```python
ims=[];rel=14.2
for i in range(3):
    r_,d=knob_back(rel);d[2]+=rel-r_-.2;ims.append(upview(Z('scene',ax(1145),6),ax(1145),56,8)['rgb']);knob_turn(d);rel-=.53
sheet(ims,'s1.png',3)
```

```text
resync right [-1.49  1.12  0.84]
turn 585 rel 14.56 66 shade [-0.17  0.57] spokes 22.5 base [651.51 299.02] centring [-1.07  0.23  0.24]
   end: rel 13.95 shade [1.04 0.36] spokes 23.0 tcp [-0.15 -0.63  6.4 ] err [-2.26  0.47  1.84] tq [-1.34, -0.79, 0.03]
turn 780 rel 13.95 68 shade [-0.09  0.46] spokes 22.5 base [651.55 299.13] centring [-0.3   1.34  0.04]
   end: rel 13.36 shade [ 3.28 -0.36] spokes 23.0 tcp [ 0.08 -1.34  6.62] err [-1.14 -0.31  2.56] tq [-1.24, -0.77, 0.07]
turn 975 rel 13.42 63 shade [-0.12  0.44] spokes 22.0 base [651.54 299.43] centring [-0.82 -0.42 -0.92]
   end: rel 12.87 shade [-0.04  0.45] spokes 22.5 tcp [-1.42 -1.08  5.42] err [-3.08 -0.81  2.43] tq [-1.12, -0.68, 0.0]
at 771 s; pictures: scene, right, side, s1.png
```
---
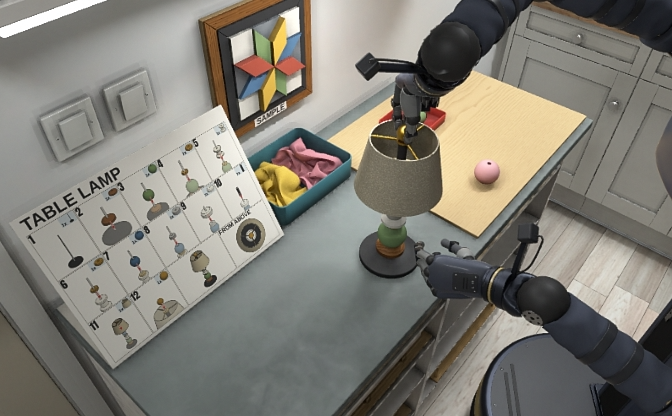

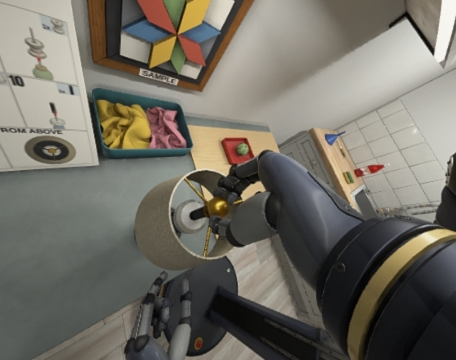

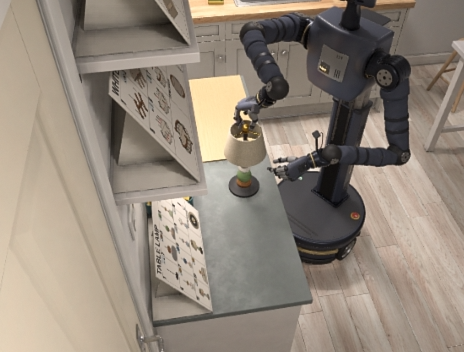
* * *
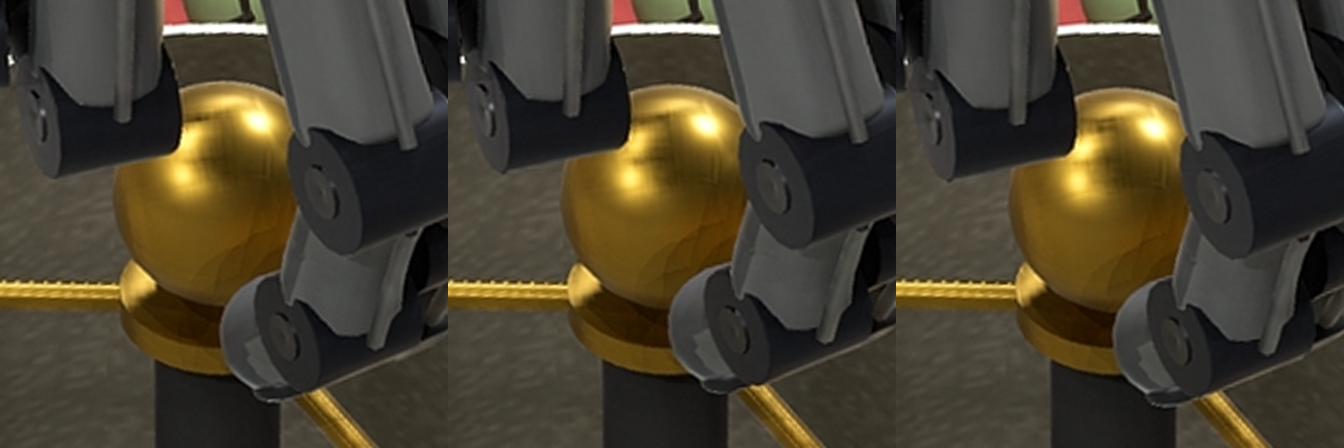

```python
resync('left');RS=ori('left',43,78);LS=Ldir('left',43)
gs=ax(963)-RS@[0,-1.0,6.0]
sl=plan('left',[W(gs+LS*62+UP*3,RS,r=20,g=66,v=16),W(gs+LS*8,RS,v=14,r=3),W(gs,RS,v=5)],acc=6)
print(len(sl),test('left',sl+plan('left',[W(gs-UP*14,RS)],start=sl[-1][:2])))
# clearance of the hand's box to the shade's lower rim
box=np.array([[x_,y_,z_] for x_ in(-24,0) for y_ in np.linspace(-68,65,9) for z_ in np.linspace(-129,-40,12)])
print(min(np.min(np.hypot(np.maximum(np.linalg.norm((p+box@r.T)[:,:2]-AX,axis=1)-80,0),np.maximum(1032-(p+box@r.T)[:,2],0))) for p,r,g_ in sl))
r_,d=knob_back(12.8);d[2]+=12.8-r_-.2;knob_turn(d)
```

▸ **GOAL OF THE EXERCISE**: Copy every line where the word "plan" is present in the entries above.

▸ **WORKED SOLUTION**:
sl=plan('left',[W(gs+LS*62+UP*3,RS,r=20,g=66,v=16),W(gs+LS*8,RS,v=14,r=3),W(gs,RS,v=5)],acc=6)
print(len(sl),test('left',sl+plan('left',[W(gs-UP*14,RS)],start=sl[-1][:2])))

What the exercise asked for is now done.